- Born: 1926 Sri Lanka Ceylon
- Died: 1991 (aged 64–65) Australia
- Education: University of Colombo Royal College Colombo
- Occupation: Consultant physician
- Title: Doctor

= E. V. Pieris =

Sri Lankan doctor (1926–1991)

Ernest Victor Pieris FRCP, 1926-1991, known as "Ernie" to his contemporaries and students was a Sri Lankan physician, medical educator, a founding member of the Ceylon College of Physicians, cricketer and rugby union player.

==Education==
Pieris was educated at Royal College Colombo. He represented the college as wicket-keeper batsman in 1943 and at rugby union football in 1941,'42 and ’43 in the first Royal team to win both legs of the match against Trinity.
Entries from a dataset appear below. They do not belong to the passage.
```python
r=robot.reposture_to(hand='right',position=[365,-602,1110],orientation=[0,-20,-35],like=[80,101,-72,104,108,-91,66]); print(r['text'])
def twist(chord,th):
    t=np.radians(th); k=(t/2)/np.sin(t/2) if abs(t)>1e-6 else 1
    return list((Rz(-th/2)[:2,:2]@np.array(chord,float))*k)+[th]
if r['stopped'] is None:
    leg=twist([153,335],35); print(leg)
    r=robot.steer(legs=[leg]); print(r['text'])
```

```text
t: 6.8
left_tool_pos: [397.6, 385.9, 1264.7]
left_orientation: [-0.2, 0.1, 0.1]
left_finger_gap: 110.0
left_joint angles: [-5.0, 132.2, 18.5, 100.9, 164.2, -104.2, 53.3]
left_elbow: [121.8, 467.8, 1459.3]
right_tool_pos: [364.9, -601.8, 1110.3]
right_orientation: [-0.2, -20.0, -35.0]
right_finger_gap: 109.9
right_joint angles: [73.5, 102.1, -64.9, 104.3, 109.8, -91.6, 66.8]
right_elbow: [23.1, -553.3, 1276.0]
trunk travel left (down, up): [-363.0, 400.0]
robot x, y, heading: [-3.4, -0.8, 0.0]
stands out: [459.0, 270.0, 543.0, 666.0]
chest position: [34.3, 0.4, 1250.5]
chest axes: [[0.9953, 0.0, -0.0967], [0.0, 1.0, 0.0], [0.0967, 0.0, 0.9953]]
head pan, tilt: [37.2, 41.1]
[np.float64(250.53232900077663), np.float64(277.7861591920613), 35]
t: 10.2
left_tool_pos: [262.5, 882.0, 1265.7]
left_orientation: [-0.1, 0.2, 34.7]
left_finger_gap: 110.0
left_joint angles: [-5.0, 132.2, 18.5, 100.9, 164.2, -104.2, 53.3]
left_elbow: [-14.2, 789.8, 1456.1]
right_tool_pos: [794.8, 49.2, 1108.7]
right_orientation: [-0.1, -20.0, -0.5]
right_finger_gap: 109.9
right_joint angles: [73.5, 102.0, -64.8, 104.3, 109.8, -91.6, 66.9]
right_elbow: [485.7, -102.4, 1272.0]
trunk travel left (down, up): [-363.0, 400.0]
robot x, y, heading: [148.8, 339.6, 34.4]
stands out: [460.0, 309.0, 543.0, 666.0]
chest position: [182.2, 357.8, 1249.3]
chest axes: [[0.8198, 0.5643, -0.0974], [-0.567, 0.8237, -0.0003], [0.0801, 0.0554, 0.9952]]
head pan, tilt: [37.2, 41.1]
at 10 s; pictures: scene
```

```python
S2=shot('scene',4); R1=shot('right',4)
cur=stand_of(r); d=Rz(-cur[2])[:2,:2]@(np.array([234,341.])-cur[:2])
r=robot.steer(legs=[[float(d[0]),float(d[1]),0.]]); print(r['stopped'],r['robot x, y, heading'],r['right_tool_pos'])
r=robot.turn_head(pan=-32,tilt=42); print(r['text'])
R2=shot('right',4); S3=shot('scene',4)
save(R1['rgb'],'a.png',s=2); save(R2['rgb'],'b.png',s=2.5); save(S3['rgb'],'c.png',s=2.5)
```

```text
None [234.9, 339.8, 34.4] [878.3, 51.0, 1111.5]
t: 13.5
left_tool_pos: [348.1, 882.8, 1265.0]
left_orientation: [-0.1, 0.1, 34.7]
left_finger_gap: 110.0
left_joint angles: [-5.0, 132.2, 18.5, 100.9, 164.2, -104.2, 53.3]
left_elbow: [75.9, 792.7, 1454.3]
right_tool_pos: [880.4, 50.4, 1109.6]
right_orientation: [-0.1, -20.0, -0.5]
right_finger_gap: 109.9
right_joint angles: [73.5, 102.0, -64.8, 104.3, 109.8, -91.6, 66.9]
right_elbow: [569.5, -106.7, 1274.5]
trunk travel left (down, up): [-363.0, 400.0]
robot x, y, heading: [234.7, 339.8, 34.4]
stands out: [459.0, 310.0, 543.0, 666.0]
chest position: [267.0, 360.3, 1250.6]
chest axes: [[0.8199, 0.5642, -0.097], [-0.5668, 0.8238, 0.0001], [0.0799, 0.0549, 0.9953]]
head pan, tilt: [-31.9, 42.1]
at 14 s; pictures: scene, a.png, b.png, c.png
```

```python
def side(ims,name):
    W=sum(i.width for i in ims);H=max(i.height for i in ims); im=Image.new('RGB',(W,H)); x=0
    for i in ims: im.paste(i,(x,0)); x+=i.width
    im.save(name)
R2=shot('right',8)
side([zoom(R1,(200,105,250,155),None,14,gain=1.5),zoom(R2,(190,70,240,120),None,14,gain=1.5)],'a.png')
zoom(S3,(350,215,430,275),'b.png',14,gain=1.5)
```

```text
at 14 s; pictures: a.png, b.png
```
Team mates included Mahesh Rodrigo and Summa Navaratnam. Pieris entered the University of Ceylon to study medicine. He qualified with first class honours and distinctions in medicine, obstetrics and gynaecology. He captained the combined University rugby team of Ceylon.

==Professional life==
He worked as registrar in the professorial medical unit, General Hospital, Colombo, and while working in the UK he obtained his membership of the Edinburgh and London Colleges by examination.
He worked as a consultant physician at General Hospital Colombo from 1960 until he resigned in 1975. Perera refers to his abilities as a clinician of the finest calibre and a teacher par excellence. Puvanendran also refers to his clinical and teaching excellence. He was a founder member and served as a trustee of the Ceylon College of Physicians

==Honours==
Pieris was elected a Fellow of the Royal College of Physicians of Edinburgh in 1972 and a Fellow of Royal College of Physicians in 1975. Following the establishment of the Ceylon College of Physicians in 1975 the award of Foundation Fellowship was conferred in 1979. The Ceylon College of Physicians conducts an annual commemorative oration each year at its Scientific sessions as the EV Pieris Oration.